Guinea junta names AngloGold executive as mines minister

Siguiri gold mine is AngloGold’s only operation in Guinea. (Image courtesy of AngloGold Ashanti.)

Guinea’s junta has appointed Moussa Magassouba, the director general of AngloGold Ashanti’s (JSE: ANG) (NYSE: AU) local subsidiary as the country’s mines and geology minister, two months after the army unit overthrew President Alpha Conde.

Magassouba, a western educated mining engineer and fluent English speaker, has more than 20 years’ of experience in the industry. He joined AngloGold Guinea in 2016 and held the role of managing director.

Experts, such as Eric Humphery-Smith, Africa analyst at risk consultancy Verisk Maplecroft, believe Magassouba’s nomination is a positive step towards putting mining executives’ minds to rest.

Guinea junta names AngloGold executive as mines minister
Moussa Magassouba. (Image: Siguiri mine.)

“The fact that Magassouba is a pure technocrat, with no obvious political experience, is reassuring for operators,” Humphery-Smith wrote. “It also proves that the National Rallying Committee for Development (CNRD) — one of the four institutions or figures in charge of the transition — is attentive to industry stakeholders.”

Abé Sylla, a United States-based businessman, has been appointed as energy and hydrocarbons minister, while artist Alpha Soumah was named culture minister.

Guinea is the world’s top exporter of bauxite, which is refined into alumina and then smelted to produce aluminum. The reddish ore accounts for most of the West African nation’s mining exports, though the country also has vast deposits of iron ore, gold and diamonds.

While the coup has been condemned by Guinea’s neighbours and exacerbated concerns about supply constraints that pushed aluminum prices to the highest level in 13 years, the junta took early steps to reassure miners.

One of its first actions was to lift a curfew in mining areas, urging companies to keep operating and keeping the nation’s ports open.

The junta also unveiled a “transitional charter” that it says will steer the country back to civilian rule.

Apolitical

Magassouba’s job will be specially challenging, Humphery-Smith says, due mainly to his lack of experience in politics.

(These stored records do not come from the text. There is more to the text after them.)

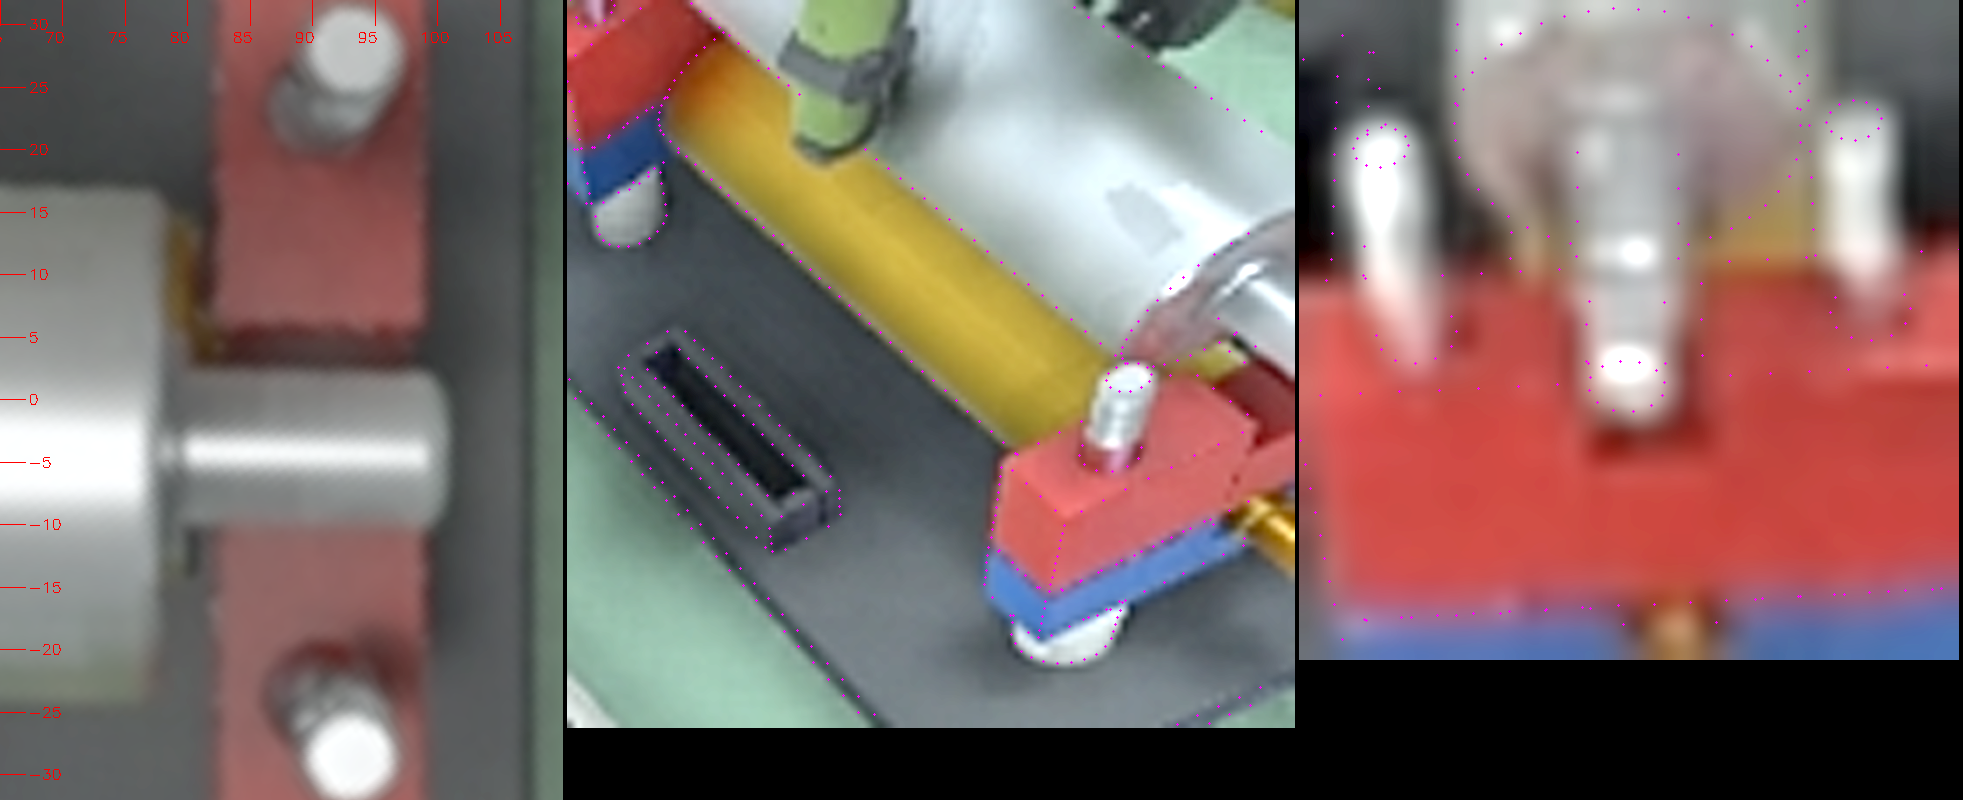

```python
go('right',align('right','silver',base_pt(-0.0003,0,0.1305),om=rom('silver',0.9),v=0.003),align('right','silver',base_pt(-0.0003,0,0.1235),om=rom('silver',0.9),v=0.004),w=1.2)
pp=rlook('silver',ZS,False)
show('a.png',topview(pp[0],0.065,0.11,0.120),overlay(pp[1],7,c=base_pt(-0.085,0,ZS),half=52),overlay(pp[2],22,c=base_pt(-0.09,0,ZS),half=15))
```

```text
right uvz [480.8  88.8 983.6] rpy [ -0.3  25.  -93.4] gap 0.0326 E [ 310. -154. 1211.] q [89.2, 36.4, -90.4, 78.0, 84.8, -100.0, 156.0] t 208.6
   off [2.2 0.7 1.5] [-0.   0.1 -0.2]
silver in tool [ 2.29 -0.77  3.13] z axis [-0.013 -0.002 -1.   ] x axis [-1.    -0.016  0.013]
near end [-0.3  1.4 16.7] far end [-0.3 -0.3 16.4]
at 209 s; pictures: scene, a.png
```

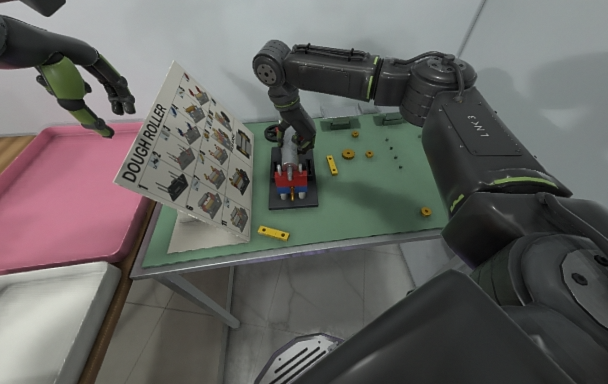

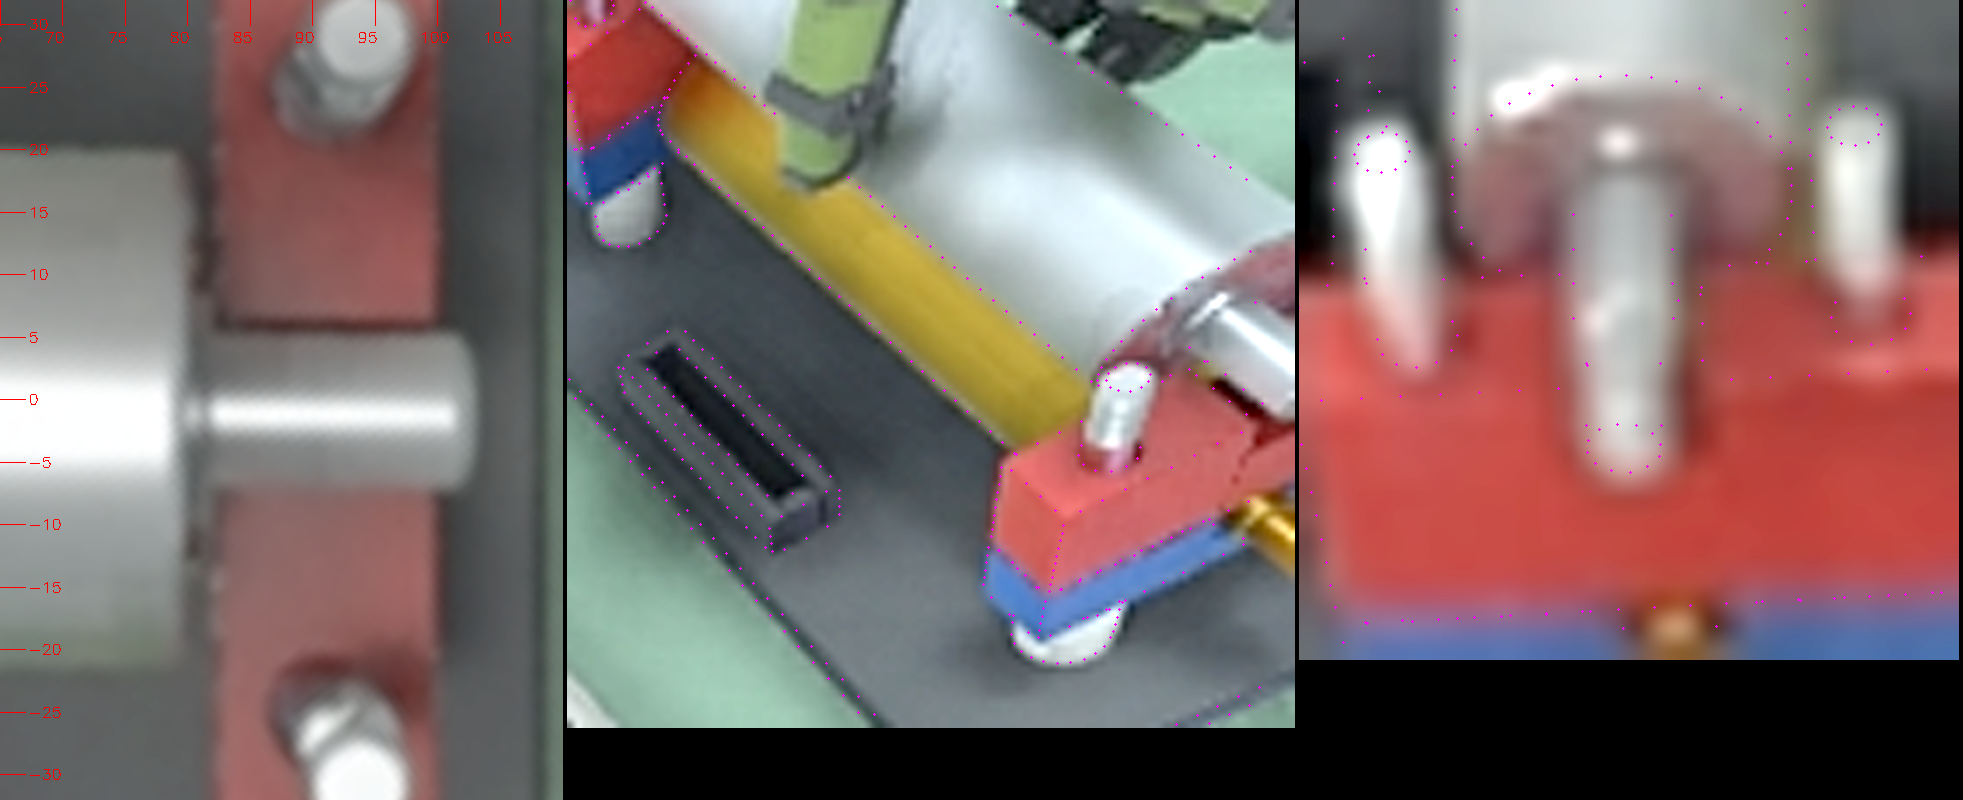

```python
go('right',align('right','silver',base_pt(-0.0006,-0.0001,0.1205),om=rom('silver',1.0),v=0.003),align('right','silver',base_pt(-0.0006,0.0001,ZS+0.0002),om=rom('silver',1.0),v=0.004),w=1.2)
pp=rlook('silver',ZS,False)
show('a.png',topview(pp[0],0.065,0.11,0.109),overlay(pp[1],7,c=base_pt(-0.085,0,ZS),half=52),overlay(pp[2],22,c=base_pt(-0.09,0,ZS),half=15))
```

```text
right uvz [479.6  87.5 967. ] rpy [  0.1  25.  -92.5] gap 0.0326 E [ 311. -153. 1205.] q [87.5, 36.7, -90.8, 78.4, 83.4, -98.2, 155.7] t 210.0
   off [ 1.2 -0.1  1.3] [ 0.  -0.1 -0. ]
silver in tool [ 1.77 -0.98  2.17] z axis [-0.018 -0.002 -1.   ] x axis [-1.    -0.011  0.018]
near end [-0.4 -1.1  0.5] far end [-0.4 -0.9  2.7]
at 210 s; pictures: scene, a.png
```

“The largely apolitical nature of Magassouba’s profile means we expect him to give way to the junta’s policy directives. Indeed, the Transition Charter makes it explicitly clear that Doumbouya and the CNRD will instruct the government on policy matters,” the Verisk Maplecroft analyst says.

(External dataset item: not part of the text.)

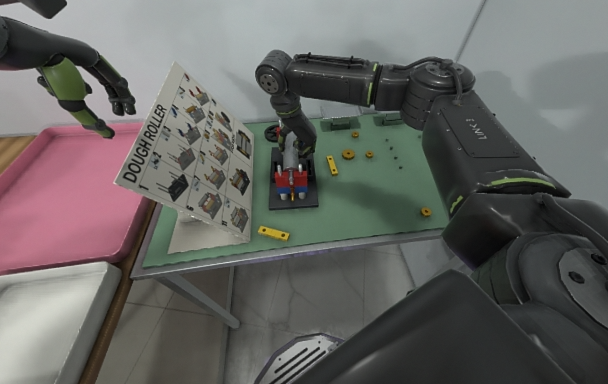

The expert notes the junta’s slow decision-making pace to date, hints that the government will not be “especially responsive” to the private sector.

Besides Australia, Guinea is one of China’s largest supplier of bauxite. Yet poverty remains endemic as the ore is sent as raw material, with little effort made so far to transform it locally.

The country’s new leadership has said its focus will be to accelerate the second phase of the mining value chain by boosting local processing.

Leaders of the 15-nation regional bloc Economic Community of West African States (ECOWAS), from which Guinea is currently suspended, meet on Sunday to discuss the situation in the country as well as in neighbouring Mali, where a junta took power last year.

ECOWAS has demanded that the Guinea junta organize elections by the end of March 2022.